A brief speech by Dante Fenzo, Il Commandante's personal valet, and you're off on a whirlwind information quest. At Tamara, the audience is like a herd of invisible ghosts, following a character—the maid, a houseguest, Tamara—throughout the beautifully decorated house, eavesdropping on his or her private business, watching from inches away.

You soon realize that the play is chiefly concerned with who wants to sleep with whom and whose dark secrets will come back to haunt them. Pretty much the stuff of prime-time soap operas. But as written by John Krizanc and directed by Richard Rose, the multiple plots mesh ingeniously, so that no matter what room you're in or which character you're spying on you'll get snippets of all the stories. And if you've missed the dirt on, say, Carlotta Barra, an aspiring ballerina seeking d'Annunzio's recommendation to Diaghilev, other guests can fill you in at dinner.

The meal threatens to upstage the play. At intermission guests dine on a gourmet buffet, "designed by" Chef Daniel Boulud of Le Cirque, featuring filet of beef, curried breast of chicken, pasta primavera, and free-flowing champagne (Tamara offers lots of alcohol).
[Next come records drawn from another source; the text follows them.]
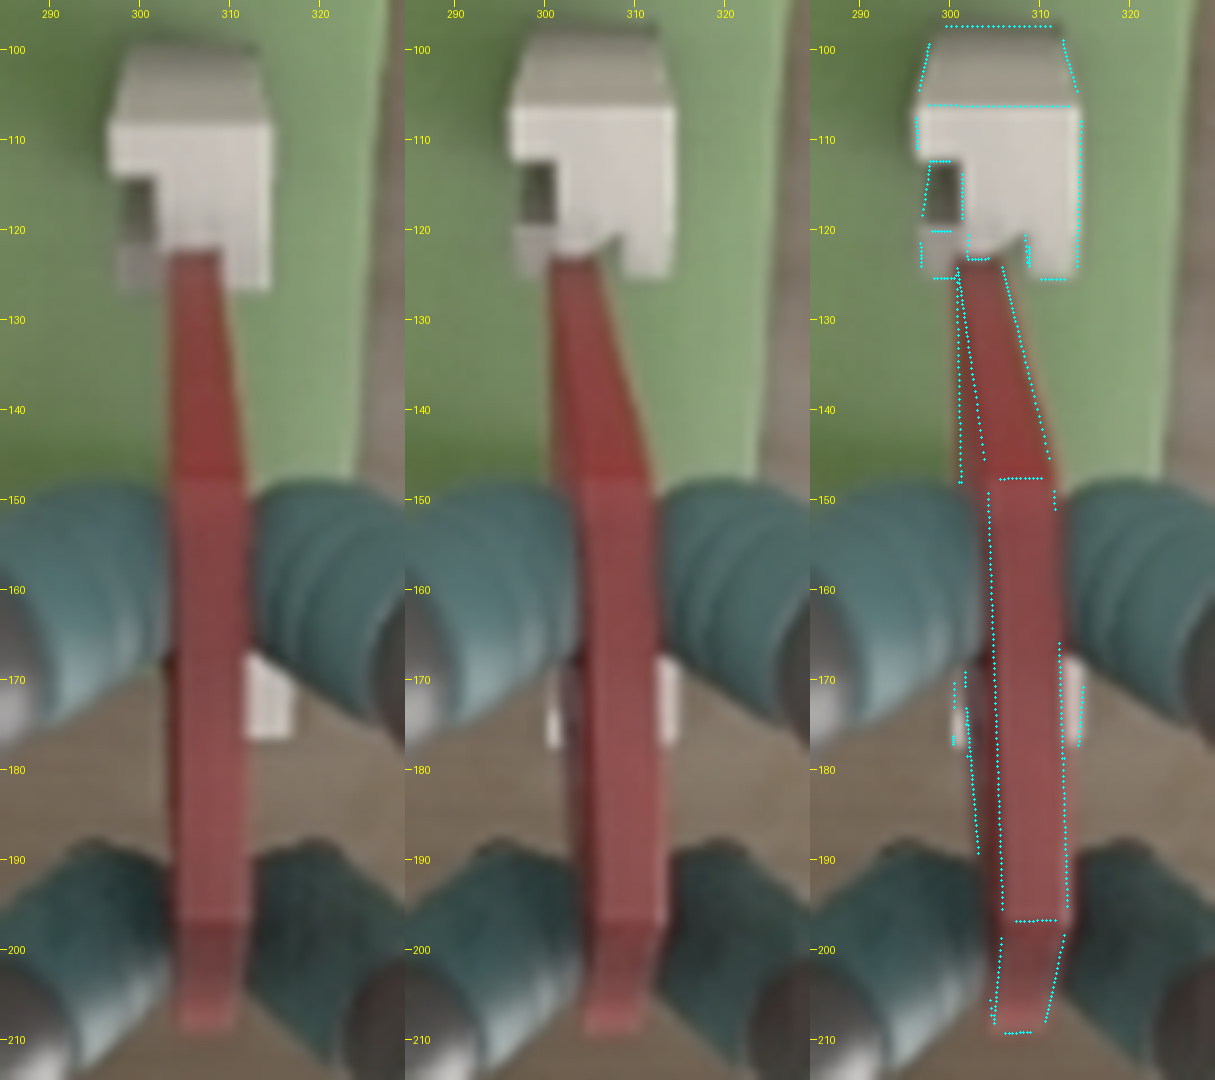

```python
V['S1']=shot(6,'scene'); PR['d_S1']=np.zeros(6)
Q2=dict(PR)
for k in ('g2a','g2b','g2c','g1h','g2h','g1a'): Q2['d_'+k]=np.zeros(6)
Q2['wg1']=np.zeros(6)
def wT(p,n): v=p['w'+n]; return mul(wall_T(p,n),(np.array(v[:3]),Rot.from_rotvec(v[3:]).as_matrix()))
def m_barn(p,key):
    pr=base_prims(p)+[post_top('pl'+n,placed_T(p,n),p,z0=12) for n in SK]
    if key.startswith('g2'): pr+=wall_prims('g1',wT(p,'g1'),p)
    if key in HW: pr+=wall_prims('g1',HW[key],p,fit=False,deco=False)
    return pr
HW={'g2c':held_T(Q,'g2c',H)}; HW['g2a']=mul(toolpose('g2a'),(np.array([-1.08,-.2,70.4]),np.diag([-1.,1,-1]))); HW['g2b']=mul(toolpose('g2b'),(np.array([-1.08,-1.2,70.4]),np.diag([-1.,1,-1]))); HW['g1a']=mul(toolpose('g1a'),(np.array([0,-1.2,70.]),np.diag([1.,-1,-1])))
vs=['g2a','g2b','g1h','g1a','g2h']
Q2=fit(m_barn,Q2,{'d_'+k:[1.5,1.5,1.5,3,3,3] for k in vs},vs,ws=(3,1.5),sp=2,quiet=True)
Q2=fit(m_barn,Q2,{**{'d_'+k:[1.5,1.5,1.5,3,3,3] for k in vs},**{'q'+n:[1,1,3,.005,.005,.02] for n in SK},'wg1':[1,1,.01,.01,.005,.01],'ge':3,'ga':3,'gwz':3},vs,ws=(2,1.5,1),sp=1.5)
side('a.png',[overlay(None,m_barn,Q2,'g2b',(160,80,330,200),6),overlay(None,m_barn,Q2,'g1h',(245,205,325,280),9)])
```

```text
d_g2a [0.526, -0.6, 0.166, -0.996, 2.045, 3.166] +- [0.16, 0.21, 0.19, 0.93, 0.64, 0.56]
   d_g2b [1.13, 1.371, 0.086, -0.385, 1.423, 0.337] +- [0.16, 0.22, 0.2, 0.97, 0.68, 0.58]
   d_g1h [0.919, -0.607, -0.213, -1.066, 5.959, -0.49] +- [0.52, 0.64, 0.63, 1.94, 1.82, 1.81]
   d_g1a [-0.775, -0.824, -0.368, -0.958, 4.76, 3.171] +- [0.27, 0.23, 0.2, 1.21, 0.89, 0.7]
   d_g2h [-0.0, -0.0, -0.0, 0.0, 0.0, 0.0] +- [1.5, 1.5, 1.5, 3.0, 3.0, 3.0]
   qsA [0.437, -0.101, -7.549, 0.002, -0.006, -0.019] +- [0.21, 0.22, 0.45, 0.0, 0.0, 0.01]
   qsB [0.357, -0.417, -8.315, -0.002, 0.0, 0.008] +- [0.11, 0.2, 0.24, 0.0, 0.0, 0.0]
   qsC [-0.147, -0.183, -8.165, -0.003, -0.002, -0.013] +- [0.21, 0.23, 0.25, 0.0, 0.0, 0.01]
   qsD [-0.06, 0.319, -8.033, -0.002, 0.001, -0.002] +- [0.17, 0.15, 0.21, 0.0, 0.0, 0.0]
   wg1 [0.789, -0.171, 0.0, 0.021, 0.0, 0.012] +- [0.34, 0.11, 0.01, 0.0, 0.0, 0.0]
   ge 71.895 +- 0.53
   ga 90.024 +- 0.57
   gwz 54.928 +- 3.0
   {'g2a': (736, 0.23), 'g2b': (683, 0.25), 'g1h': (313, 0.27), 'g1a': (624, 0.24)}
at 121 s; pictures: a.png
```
The complimentary feast is an unmitigated pleasure that rejuvenates participants, who, on their desultory chase, spend a good part of the evening running up and down stairs and through long hallways, hunting down a character for the latest gossip. (The best stuff is, as usual, gleaned from the servants.)

Lacking a real mystery or, for that matter, dramatic tension, the script and acting seldom are better than mediocre. But this production isn't chiefly concerned with theater as much as spectacle; in that respect, the show is always glamorous and exceedingly tasteful, a fantastic lark that transports the audience to another land. For those who can afford the $135 price tag, Tamara is voyeurism at its best.

Tony and Tina's Wedding, conversely, is a raucous celebration of a decidedly present-day phenomenon. Where viewers at Tamara are asked to remain silent and not interact with the characters, guests at this affair can expect to talk, dance, and eat with the wedding party: the audience's "performance" is an integral part of the show.

At the hilarious ceremony (held in a real church), a Mister Rogers–like priest presides over a gathering of family (a loud mother, an incoherent grandfather and mustached grandmother, a father-in-law and his 20-year-old girlfriend, etc.) and friends (gregarious but suspicious "Guidos"—the best man wears sunglasses throughout the ceremony). The bridesmaids, who chomp on bubblegum during the service, wear low-cut, off-the-shoulder red gowns. Tony sports a band-aid on his chin—he cut himself shaving—and Tina, heavily made up with blue eye-shadow, vows to love him for "all the Days of our Lives," but they manage to get through the formalities, punctuating their contract with a deep French kiss. Once wed, Tony marches down the aisle, smiling smugly and chortling, "Okay, let's party!"

After kissing the bride and throwing rice as the wedding party climbs into their limousine (a decaying station wagon), the audience joins the happy families at Carmelita's, a cheesy reception hall located over a doughnut shop, where they dine on baked ziti and dance to the sounds of "Donny Dolce and Fusion," an appropriately awful band that plays hits from the past like "Bad, Bad, Leroy Brown."

Tina and her bridesmaids do a lip-synch routine to Michael Jackson's "Bad," and Tony helps break up a fight. Tamara it's not. The entire affair is cheap but never sleazy, incisively satirical but never mean-spirited. Artificial Intelligence, the talented troupe that conceived and performs the show, has obvious affection for its subject; the humor of this production springs from its minute, telling details (the ex-boyfriend who wears a down jacket over his suit, the bridesmaid with a tattoo), imaginable only to people that really know and love their subject.

Tony and Tina's Wedding and Tamara succeed in drawing the viewer into an imaginary reality, though not by conventional theatrical methods. Their participatory spirit removes the theoretical barrier between performer and spectator and in the process liberates the audience, allowing them to join in the fictional proceedings both emotionally and sometimes literally. In environmental theater, all the world is a stage and we are truly players.

Michael Konik is the theater critic for A Critique of America.